Anche il presidente della Repubblica, Sergio Mattarella, è intervenuto nel corso della cerimonia con un messaggio inviato ai genitori di Regeni, Paola e Claudio, e al sindaco di Fiumicello Villa Vicentina, Alessandro Dijus: "L'annuale commemorazione che la comunità di Fiumicello Villa Vicentina dedica a Giulio Regeni, raccoglie l'Italia intera in un sentito e commosso tributo per una vita ignobilmente spezzata", si legge.  "A dieci anni dalla sua scomparsa – ha sottolineato il capo dello Stato – ribadiamo le ragioni universali della giustizia e del rispetto dei diritti fondamentali dell'uomo, contro ogni forma di tortura. Il rapimento e il barbaro assassinio di Giulio, un nostro concittadino, rimangono una ferita aperta nel corpo della comunità nazionale.
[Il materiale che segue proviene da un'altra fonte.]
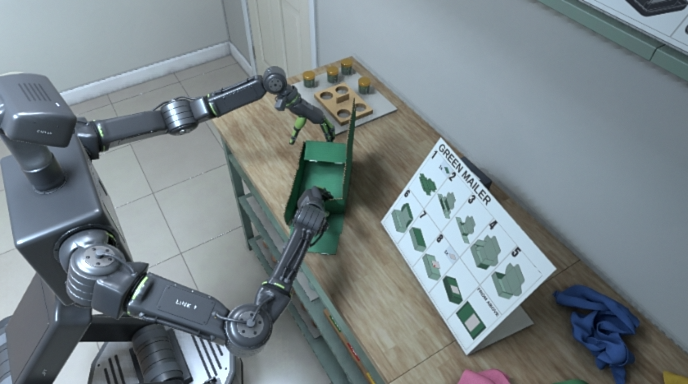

Rivolgo anzitutto un affettuoso pensiero ai suoi genitori, colpiti dal dolore inconsolabile per la perdita di un figlio – avvenuta per cause abiette e con modalità disumane – ammirevoli esempi di coraggio e determinazione nella ricerca della verità. Un'esigenza condivisa da tutti gli italiani e non solo".

Poi, l'invito a continuare a cercare la verità sull'omicidio del ricercatore: "Verità e giustizia non devono prestarsi a compromessi, a tutela non solo delle legittime aspettative di chiarezza dei familiari, ma a presidio dei principi fondanti del nostro ordinamento costituzionale e sociale e delle relazioni internazionali", ha scritto ancora Mattarella, aggiungendo: "La piena collaborazione delle autorità egiziane nel dare risposte adeguate alle richieste della magistratura italiana, per accertare i fatti e assicurare alla giustizia i responsabili, continua a rappresentare un banco di prova. Nella dolorosa ricorrenza odierna, rinnovo la vicinanza della Repubblica alla famiglia Regeni e l'impegno del nostro ordinamento affinché sia onorata la memoria di Giulio facendo piena luce sulle circostanze e le responsabilità che ne segnarono il tragico destino".